Over my time in the university system, I’ve heard a lot of casual talk dismissing some books as less serious than others because they were written for a popular audience. It’s of no use saying who in particular, as I’m thinking of a general trend notable because of how frequently the same points recur over seven years of my experience in a particular system and culture, academia.
Pop philosophy and the pop versions of all the other disciplines have their problems. Most of them do revolve around a common academic complaint, and a genuine one: they oversimplify problems, and draw more of a conclusion than we’re really able from the selection of experiments and examples that often occur in the pop psychology of the Gladwell model.
Yet there are advantages to Gladwellism, even though it’s so easy to write like a terrible Gladwellian. I’d say Gladwell himself writes like a poor Gladwellian more often than not. Reading Dan Ariely’s Dishonesty, I find some moments of very poor Gladwellianism. His brief use of the famous image of Schrödinger’s Cat as a metaphor to explain how people are more tempted to cheat about their performance when no one but them knows what really happened is a special mangle of both ideas.
But the form of Gladwellism – discussing actually fundamental ideas of human life in a hyper-casual tone – is bigger than any one practitioner. I wonder how it works.
Let’s return to that quote from yesterday.
“We would be unwilling to ask our neighbours to bring in our mail while we're on vacation, fearing that they would steal our belongings. We would watch our coworkers like hawks. There would be no value in shaking hands as a form of agreement; legal contracts would be necessary for any transaction . . . We might decide not to have kids because when they grew up, they, too, would try to steal everything we have, and living in our homes would give them plenty of opportunities to do so.”
It reads like over-the-top rhetorical language, utterly unsuitable to serious academic work. Its descriptions are cartoonish, and makes no real argument against a basic mathematical foundation to scientific models whose conclusions shape governments’ policies around the world. You don’t unsettle professional economists from the very presumptions of their fields with talk like this.
Yet it speaks to a profound human truth: There is more to human society than the question of “Can I get away with it?”. This is an essence question, a rhetorical formulation that nonetheless gets its readers thinking about fundamental matters of reality.
No respectable economist would ever be taken seriously as a brilliant scientist again if he were to start writing journalism.** ** I hope you get the irony in this caption. |
Wondering about such questions is not the task of disciplinary economics. These aren’t the kinds of texts that economists are ever asked to write, until they begin to write journalism. That would make them less lofty than when they wrote in stern professional journals that were hidden from popular consumption by paywalls.
Writing in such a crass popular form means their thinking must be on the level of any old amateur. And we can take his words just as flippantly. The work and ideas you win Nobel Prizes for isn’t meant to be consumed by the popular press. Asking such a question would be almost philosophical, and we can’t have a psychologist talk like that.
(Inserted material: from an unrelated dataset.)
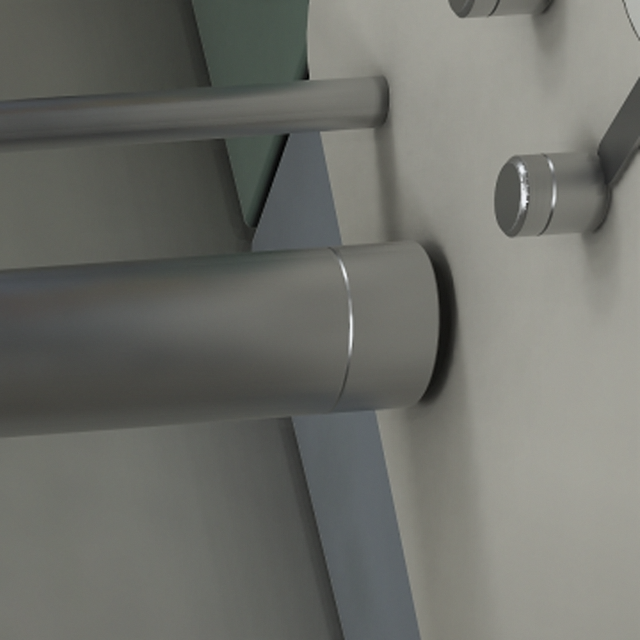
Good philosophy can be understood by anyone who can follow a word in the context it’s written in, and think about what you just read. Anyone, with any background and of reasonable intelligence, can understand philosophical concepts. They’re the concepts we use to make sense of our world.
Sometimes, there can be good philosophy in popular philosophy.*
* Of course, not all the works of popular philosophy are good philosophy, just as good philosophy doesn’t come from every academic article in the discipline.